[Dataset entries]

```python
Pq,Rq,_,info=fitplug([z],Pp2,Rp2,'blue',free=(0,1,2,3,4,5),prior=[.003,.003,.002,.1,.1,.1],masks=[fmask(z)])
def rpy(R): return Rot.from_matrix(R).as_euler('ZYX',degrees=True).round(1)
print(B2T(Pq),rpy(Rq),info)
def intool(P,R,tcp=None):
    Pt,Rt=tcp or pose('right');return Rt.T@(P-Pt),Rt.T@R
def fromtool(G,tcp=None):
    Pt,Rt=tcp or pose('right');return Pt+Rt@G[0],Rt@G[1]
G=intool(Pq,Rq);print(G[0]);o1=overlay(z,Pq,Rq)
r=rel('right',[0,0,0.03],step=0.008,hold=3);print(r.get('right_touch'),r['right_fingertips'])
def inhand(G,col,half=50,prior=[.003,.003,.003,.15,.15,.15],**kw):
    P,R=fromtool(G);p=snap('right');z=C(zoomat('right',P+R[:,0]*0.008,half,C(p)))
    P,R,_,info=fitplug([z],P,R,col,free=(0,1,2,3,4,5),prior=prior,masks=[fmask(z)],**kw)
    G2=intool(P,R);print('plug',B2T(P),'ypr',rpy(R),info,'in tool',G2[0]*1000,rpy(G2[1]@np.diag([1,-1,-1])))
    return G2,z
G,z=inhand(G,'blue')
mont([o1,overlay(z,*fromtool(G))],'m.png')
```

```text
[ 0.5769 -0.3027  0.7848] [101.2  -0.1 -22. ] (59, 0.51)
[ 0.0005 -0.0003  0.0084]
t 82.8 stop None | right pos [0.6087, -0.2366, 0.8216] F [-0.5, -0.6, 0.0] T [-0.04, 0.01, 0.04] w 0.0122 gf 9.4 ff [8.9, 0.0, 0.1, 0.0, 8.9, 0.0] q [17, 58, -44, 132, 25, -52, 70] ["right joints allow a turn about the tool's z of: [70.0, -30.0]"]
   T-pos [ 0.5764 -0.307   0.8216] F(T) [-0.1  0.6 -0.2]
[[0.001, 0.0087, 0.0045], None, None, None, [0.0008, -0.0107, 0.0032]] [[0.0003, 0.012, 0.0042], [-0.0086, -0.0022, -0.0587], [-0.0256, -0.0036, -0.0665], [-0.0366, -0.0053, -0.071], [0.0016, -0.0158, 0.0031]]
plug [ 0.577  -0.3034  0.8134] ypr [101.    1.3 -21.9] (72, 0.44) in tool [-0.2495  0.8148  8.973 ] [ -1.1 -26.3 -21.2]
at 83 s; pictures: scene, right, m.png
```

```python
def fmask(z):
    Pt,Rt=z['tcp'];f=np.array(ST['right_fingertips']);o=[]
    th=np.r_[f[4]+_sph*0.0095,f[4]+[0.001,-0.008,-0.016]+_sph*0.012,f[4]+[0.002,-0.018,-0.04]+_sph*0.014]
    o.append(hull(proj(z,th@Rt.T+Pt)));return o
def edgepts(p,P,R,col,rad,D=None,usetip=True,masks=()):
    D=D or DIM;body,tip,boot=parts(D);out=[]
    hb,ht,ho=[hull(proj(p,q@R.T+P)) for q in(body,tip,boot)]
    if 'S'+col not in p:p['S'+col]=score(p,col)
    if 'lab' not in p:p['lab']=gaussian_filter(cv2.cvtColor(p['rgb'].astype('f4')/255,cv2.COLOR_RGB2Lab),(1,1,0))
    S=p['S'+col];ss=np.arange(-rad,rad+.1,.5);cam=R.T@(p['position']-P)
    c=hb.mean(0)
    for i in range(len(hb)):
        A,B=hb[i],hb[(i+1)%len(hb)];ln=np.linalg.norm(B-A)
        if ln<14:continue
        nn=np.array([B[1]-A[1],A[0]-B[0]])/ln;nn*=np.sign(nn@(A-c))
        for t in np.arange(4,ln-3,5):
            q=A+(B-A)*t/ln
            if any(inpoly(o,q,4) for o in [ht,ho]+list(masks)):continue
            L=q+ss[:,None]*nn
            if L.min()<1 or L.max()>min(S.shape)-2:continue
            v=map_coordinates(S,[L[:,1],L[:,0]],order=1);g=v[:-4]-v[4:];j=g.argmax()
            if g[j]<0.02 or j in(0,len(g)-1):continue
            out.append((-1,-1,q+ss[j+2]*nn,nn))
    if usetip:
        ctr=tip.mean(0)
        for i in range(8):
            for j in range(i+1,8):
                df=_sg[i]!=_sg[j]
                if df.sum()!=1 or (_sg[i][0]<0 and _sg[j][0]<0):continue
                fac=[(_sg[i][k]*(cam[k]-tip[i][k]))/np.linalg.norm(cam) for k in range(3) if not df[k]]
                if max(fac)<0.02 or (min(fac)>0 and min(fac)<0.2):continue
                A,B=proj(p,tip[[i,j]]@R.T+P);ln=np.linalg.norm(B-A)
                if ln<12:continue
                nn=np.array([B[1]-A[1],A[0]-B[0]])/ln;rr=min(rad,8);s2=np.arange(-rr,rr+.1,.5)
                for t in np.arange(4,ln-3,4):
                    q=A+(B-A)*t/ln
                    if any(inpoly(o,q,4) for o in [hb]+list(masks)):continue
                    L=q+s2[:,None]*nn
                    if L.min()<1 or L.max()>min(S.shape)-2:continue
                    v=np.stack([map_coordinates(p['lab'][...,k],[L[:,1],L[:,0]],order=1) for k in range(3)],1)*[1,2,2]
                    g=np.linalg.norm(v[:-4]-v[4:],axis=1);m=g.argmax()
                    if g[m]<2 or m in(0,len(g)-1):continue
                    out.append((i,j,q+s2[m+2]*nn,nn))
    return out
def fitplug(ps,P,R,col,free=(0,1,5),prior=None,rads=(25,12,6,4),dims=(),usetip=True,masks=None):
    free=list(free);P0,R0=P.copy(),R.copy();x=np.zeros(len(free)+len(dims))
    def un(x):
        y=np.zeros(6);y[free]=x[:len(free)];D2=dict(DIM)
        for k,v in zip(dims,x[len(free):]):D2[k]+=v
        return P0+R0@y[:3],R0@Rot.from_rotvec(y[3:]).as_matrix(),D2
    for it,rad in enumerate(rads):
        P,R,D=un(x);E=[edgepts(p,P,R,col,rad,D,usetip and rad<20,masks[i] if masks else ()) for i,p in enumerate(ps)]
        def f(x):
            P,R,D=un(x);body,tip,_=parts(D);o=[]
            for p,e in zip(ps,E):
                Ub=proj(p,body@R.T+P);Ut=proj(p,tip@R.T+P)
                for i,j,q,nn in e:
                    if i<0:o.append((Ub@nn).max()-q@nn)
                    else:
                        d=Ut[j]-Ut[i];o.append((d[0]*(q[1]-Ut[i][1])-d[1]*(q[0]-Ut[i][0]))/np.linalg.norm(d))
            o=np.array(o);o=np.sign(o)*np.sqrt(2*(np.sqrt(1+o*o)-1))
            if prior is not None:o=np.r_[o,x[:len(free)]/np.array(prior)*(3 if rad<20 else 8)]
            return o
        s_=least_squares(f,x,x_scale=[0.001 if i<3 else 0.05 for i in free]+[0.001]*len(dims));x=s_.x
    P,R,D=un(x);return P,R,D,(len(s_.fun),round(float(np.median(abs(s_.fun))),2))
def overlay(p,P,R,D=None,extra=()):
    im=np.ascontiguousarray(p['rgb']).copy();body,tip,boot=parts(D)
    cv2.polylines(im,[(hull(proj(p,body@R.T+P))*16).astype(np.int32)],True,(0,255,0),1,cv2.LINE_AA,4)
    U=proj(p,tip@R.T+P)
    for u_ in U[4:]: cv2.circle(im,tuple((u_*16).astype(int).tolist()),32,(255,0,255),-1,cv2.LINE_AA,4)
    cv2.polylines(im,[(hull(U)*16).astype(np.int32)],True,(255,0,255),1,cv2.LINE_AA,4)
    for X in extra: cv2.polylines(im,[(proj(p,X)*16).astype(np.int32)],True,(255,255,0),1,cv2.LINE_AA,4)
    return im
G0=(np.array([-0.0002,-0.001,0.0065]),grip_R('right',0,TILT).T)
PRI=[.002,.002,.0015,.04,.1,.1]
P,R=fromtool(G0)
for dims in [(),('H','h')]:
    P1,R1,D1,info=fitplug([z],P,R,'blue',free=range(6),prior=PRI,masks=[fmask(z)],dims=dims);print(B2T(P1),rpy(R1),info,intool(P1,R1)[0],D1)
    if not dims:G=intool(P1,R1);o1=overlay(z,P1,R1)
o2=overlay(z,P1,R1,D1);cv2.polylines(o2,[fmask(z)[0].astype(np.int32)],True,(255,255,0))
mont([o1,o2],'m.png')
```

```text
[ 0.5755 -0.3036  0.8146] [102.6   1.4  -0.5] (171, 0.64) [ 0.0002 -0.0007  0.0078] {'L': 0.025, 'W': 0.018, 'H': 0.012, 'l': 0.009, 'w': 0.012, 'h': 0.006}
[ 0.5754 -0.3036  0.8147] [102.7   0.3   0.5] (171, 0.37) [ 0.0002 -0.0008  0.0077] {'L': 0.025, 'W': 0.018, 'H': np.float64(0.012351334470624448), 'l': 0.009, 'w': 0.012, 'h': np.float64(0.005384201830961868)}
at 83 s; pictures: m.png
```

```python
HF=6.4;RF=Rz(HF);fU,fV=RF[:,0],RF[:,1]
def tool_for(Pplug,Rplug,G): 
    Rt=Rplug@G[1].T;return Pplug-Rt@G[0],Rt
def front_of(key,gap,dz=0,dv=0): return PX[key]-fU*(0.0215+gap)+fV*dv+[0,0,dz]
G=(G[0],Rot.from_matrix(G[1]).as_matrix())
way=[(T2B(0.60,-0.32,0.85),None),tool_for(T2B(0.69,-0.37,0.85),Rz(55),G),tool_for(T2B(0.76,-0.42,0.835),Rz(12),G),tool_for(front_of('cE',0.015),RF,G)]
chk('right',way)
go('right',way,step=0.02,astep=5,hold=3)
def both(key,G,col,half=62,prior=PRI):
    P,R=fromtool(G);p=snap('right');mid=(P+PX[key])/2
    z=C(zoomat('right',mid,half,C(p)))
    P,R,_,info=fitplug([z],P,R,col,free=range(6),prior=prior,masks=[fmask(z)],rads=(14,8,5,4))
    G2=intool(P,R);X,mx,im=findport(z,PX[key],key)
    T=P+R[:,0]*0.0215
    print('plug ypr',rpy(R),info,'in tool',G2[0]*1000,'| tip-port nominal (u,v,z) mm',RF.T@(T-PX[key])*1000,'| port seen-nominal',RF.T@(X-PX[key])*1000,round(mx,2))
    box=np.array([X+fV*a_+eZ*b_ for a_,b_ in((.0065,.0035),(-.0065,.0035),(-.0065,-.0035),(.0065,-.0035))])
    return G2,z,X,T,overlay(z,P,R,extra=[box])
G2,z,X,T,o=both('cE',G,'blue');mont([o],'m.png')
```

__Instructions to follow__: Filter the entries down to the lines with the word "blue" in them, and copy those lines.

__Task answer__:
Pq,Rq,_,info=fitplug([z],Pp2,Rp2,'blue',free=(0,1,2,3,4,5),prior=[.003,.003,.002,.1,.1,.1],masks=[fmask(z)])
G,z=inhand(G,'blue')
    P1,R1,D1,info=fitplug([z],P,R,'blue',free=range(6),prior=PRI,masks=[fmask(z)],dims=dims);print(B2T(P1),rpy(R1),info,intool(P1,R1)[0],D1)
G2,z,X,T,o=both('cE',G,'blue');mont([o],'m.png')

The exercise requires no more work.